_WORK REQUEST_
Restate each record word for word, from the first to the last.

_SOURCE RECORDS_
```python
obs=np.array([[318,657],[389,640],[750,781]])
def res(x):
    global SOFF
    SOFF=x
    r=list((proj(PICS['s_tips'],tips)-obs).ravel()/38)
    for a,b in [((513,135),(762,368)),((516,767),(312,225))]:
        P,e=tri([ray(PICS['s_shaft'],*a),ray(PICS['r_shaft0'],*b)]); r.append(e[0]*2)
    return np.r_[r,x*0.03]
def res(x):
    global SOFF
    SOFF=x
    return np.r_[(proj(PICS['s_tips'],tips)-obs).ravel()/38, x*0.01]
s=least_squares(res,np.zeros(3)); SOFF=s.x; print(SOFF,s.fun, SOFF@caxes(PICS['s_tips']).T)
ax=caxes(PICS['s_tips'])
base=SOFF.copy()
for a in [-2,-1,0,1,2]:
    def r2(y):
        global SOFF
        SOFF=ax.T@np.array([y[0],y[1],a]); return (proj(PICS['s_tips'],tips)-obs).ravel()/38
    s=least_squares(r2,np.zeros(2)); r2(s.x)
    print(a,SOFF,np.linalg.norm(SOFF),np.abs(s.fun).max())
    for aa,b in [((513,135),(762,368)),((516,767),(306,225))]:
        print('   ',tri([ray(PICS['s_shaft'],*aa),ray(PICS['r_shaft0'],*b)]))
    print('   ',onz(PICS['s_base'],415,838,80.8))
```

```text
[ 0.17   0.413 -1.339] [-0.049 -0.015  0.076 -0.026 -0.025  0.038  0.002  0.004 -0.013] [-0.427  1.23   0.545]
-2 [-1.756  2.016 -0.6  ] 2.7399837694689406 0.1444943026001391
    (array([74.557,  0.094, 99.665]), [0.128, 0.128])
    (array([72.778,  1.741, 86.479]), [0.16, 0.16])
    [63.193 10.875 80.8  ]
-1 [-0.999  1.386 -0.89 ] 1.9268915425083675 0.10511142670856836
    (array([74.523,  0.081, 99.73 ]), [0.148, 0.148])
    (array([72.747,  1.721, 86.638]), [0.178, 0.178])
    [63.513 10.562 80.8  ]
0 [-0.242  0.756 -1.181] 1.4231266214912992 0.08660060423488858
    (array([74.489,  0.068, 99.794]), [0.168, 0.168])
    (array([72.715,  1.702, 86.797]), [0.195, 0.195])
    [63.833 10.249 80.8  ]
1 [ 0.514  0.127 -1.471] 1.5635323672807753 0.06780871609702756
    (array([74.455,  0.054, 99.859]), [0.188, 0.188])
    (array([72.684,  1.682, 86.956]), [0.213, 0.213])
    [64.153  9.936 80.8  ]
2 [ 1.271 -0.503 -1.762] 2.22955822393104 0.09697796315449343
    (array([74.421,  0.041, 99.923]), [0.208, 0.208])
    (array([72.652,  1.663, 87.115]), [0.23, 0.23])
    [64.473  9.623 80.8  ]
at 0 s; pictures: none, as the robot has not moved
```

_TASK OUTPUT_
```python
obs=np.array([[318,657],[389,640],[750,781]])
def res(x):
    global SOFF
    SOFF=x
    r=list((proj(PICS['s_tips'],tips)-obs).ravel()/38)
    for a,b in [((513,135),(762,368)),((516,767),(312,225))]:
        P,e=tri([ray(PICS['s_shaft'],*a),ray(PICS['r_shaft0'],*b)]); r.append(e[0]*2)
    return np.r_[r,x*0.03]
def res(x):
    global SOFF
    SOFF=x
    return np.r_[(proj(PICS['s_tips'],tips)-obs).ravel()/38, x*0.01]
s=least_squares(res,np.zeros(3)); SOFF=s.x; print(SOFF,s.fun, SOFF@caxes(PICS['s_tips']).T)
ax=caxes(PICS['s_tips'])
base=SOFF.copy()
for a in [-2,-1,0,1,2]:
    def r2(y):
        global SOFF
        SOFF=ax.T@np.array([y[0],y[1],a]); return (proj(PICS['s_tips'],tips)-obs).ravel()/38
    s=least_squares(r2,np.zeros(2)); r2(s.x)
    print(a,SOFF,np.linalg.norm(SOFF),np.abs(s.fun).max())
    for aa,b in [((513,135),(762,368)),((516,767),(306,225))]:
        print('   ',tri([ray(PICS['s_shaft'],*aa),ray(PICS['r_shaft0'],*b)]))
    print('   ',onz(PICS['s_base'],415,838,80.8))
```

```text
[ 0.17   0.413 -1.339] [-0.049 -0.015  0.076 -0.026 -0.025  0.038  0.002  0.004 -0.013] [-0.427  1.23   0.545]
-2 [-1.756  2.016 -0.6  ] 2.7399837694689406 0.1444943026001391
    (array([74.557,  0.094, 99.665]), [0.128, 0.128])
    (array([72.778,  1.741, 86.479]), [0.16, 0.16])
    [63.193 10.875 80.8  ]
-1 [-0.999  1.386 -0.89 ] 1.9268915425083675 0.10511142670856836
    (array([74.523,  0.081, 99.73 ]), [0.148, 0.148])
    (array([72.747,  1.721, 86.638]), [0.178, 0.178])
    [63.513 10.562 80.8  ]
0 [-0.242  0.756 -1.181] 1.4231266214912992 0.08660060423488858
    (array([74.489,  0.068, 99.794]), [0.168, 0.168])
    (array([72.715,  1.702, 86.797]), [0.195, 0.195])
    [63.833 10.249 80.8  ]
1 [ 0.514  0.127 -1.471] 1.5635323672807753 0.06780871609702756
    (array([74.455,  0.054, 99.859]), [0.188, 0.188])
    (array([72.684,  1.682, 86.956]), [0.213, 0.213])
    [64.153  9.936 80.8  ]
2 [ 1.271 -0.503 -1.762] 2.22955822393104 0.09697796315449343
    (array([74.421,  0.041, 99.923]), [0.208, 0.208])
    (array([72.652,  1.663, 87.115]), [0.23, 0.23])
    [64.473  9.623 80.8  ]
at 0 s; pictures: none, as the robot has not moved
```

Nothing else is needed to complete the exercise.